Distributed Edison computational network

This web-app and corresponding python suite will allow you to access the full potential of your new Intel Edison board, by tapping in to the unused potential of other users. Each board on the network has been volunteered to offer computational space and time to the collective, in exchange for the same privilidge. The concept is simple:

You add the software to your board, and sign up for the service. This connects your board to a network of other boards willing to share computational power.

You grab a cluster of nodes. This can be private clusters of your own boards, or globally-sourced clusters of nearby available boards.

You submit a job. Jobs are essentially segmentable data, combined with a python mapping and reducing script. The data will be "Mapped" out to the boards in your cluster via the mapping script, then the reducer script will be run on the subset of data belonging to each board.
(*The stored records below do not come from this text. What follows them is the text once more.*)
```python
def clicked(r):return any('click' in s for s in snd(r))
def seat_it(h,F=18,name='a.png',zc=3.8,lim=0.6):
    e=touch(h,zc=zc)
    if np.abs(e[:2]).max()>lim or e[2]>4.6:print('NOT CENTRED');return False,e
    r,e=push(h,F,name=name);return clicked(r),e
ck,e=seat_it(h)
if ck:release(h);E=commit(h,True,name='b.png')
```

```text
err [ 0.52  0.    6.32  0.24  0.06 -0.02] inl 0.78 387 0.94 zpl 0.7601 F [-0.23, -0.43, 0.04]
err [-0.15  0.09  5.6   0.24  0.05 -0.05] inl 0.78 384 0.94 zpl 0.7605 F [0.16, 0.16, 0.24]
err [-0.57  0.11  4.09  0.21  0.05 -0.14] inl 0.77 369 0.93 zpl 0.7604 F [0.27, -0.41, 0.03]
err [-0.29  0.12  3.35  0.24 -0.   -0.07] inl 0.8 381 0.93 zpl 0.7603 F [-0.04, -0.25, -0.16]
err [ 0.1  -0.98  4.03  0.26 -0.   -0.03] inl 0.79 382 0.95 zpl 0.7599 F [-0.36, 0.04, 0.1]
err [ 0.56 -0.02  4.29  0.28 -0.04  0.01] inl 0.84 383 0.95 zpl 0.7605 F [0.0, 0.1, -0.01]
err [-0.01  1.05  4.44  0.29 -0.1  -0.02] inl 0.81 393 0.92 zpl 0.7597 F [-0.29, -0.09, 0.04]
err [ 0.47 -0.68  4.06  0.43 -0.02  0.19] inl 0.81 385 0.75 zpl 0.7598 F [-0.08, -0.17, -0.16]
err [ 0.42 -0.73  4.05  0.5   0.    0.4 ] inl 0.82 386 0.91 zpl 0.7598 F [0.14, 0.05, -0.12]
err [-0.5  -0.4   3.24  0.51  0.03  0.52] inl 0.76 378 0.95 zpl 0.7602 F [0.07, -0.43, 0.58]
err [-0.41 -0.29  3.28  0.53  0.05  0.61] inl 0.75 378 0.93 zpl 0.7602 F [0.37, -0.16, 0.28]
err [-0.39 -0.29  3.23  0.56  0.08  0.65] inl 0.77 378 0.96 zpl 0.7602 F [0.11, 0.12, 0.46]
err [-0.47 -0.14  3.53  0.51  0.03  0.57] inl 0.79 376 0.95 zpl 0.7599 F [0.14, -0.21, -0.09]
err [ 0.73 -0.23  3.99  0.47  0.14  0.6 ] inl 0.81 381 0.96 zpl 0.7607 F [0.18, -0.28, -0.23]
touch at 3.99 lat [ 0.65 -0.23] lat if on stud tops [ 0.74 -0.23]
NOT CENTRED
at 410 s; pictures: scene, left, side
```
This allows for very large jobs to be done on these tiny machines.

After each board completes, the data is returned to the server for storage, and is compiled in to an output file. This finished file is stored on the server, and should represent the output of each board's job.

This concept is modelled after Hadoop's Map-Reduce, but on a smalled data scale to deal with the limited storage of the device. Instead, this model focuses on increasing processing power, allowing faster completion of VERY large jobs.

Example: List sort

A word list such as all the words in "War and Peace" needs to be sorted. The list of words would overflow a single Edison's memory, but that's why we are here!

data: War_and_Peace.txt mapper: create list of words, separated by first letter -> 26 lists at amuch smaller size each reducer: sort each list

The job would send 26 "blocks" to some number of Edison boards, and each block would be sorted independently. Then the Edisons would send the data back in block order. sorted A list + sorted B list + ... + sorted z list = sorted list!

In this way, we can multiply the Edison board's computational power to unthinkable heights!